Na
noite em que assisti a O Beijo no Asfalto,
o diretor Bruno Perillo me perguntou sobre outras montagens a que eu havia
assistido dessa obra prima de Nelson Rodrigues e curiosamente nenhuma veio à
minha lembrança, provavelmente porque todas elas deveriam ter ficado naquela
zona cinzenta, ou seja, nem muito boa e nem muito ruim.
Fazendo uma pesquisa em meus arquivos descobri
que a primeira vez que a assisti foi em 1970 dirigida por Antonio Pedro em
produção do Teatro Oficina e talvez em função do tempo eu não tenho maiores
recordações da mesma. Obviamente não assisti à histórica montagem carioca de
1961 dirigida por Fernando Torres escrita por encomenda de Fernanda Montenegro
que interpretava Selminha.
1961
1970
Ao
que eu saiba nas décadas restantes do século XX ela não foi montada em São
Paulo, recebendo, porém, uma dezena de encenações nas primeiras décadas do novo
milênio das quais vi apenas duas vindas ambas do Rio de Janeiro, a primeira em
2001 dirigida por Marcus Alvisi e a outra, uma equivocadíssima versão musical
dirigida por João Fonseca com passagem relâmpago por aqui em 2018. Por razões
diversas nada de memorável restou dessas montagens, sendo que minha maior
referência sobre a obra é o texto em si e o magnífico e surpreendente filme
dirigido por Murilo Benício em 2017.
2017 (filme)
Tudo
isso para escrever que a montagem de Perillo é a mais significativa a que
assisti desse que junto com A Falecida
é um dos melhores textos de Nelson Rodrigues; ele é enxuto e tem curva
dramática perfeita com a revelação final soando sempre surpreendente, mesmo
para aqueles que conhecem a peça e o seu desfecho. Apesar de certos ares de
preconceito em relação ao homossexualismo, a peça toca em pontos importantes
como a criação de fake news em favor
da venda de notícias e a violência da polícia com pessoas inocentes. Nada mais
atual para os dias de hoje.
A
montagem de Perillo também é enxuta contando com recursos precisos como a cenografia
(Marisa Bentivegna), os figurinos (Anne Cerruti), a bela iluminação (Aline
Santini) e a trilha sonora (Dr. Morris) para contar na íntegra o texto do
grande dramaturgo. Os faróis de automóvel ao fundo e a presença dos atores no
palco mesmo quando não estão em cena são detalhes que valorizam a encenação.
Um
bom elenco e a perfeita adequação ator/personagem são essenciais para as peças
de Nelson Rodrigues onde convivem o drama, o melodrama, o humor e a tragédia em
um balanço que um mau intérprete pode desfazer.
Amado
Ribeiro, umas das personagens mais grotescas do universo rodrigueano é
interpretado com equilíbrio por Roberto Audio. Com um pouco mais de histrionice
Heitor Goldflus interpreta o detestável Delegado Cunha. Valdir Rivaben reforça
as cenas de humor como o não menos detestável Aruba e também como o colega de
trabalho Werneck. Completa a turma dos detestáveis, Lucas Lentini como o
Comissário Barros e o outro colega de trabalho Pimentel.
O
protagonista Arandir é interpretado com equilíbrio por Anderson Negreiros e
Mauro Schames tem bons momentos como o amargurado Aprígio.
No
elenco feminino, Rita Pisano é Selminha, Natalia Gonsales é Dália e Angela
Ribeiro se encarrega de três papeis: Dona Matilde, Secretaria e Viúva.

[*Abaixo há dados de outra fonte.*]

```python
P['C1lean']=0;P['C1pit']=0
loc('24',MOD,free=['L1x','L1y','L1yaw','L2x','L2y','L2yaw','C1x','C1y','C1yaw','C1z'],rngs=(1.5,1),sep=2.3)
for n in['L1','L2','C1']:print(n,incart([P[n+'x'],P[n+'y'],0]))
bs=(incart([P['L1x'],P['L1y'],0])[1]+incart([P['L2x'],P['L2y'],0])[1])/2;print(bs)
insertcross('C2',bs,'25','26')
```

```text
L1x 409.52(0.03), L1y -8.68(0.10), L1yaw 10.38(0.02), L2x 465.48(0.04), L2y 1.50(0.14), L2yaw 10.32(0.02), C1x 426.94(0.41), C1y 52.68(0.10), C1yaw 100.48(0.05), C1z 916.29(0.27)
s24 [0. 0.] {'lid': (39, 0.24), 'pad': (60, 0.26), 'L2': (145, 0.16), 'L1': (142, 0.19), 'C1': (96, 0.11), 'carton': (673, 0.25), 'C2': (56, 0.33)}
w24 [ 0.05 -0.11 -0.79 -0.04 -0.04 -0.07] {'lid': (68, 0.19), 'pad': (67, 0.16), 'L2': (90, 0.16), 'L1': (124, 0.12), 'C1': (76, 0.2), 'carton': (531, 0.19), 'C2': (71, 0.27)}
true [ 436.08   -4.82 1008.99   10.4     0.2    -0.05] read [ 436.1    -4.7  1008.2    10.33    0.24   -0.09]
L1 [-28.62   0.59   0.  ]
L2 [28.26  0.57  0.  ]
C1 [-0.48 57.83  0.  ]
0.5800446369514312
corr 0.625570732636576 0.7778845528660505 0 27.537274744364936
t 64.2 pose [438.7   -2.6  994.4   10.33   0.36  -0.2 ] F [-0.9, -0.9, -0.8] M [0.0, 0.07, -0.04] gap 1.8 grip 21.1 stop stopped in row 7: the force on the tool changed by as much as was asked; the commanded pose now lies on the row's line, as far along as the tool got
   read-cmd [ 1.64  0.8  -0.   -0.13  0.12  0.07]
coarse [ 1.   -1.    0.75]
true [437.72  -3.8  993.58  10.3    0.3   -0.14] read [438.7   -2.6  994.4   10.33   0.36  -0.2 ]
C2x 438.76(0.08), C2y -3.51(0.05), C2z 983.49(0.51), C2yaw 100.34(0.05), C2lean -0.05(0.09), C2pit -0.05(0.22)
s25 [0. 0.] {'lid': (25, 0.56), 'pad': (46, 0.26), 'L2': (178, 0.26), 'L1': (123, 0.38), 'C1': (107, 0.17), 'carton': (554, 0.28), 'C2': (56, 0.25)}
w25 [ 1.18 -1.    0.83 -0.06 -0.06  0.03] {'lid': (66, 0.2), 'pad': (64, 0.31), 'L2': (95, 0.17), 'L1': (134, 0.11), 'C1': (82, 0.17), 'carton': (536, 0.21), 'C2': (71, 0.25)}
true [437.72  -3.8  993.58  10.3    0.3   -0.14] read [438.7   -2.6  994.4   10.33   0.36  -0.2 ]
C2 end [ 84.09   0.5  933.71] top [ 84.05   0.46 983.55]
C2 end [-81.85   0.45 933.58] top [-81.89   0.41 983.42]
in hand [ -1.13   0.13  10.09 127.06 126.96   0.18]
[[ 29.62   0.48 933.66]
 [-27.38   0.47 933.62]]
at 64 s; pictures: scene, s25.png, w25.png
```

Curiosamente as três atrizes, a meu modo de ver, tiveram gestos e vozes
exagerados tendendo a interpretações expressionistas no primeiro ato da peça,
algo que se equilibrou e se harmonizou com as interpretações masculinas nos
atos seguintes.
O
BEIJO NO ASFALTO está em cartaz no Teatro do Núcleo Experimental às quartas e quintas
às 21h até 12 de dezembro. NÃO DEIXE DE VER.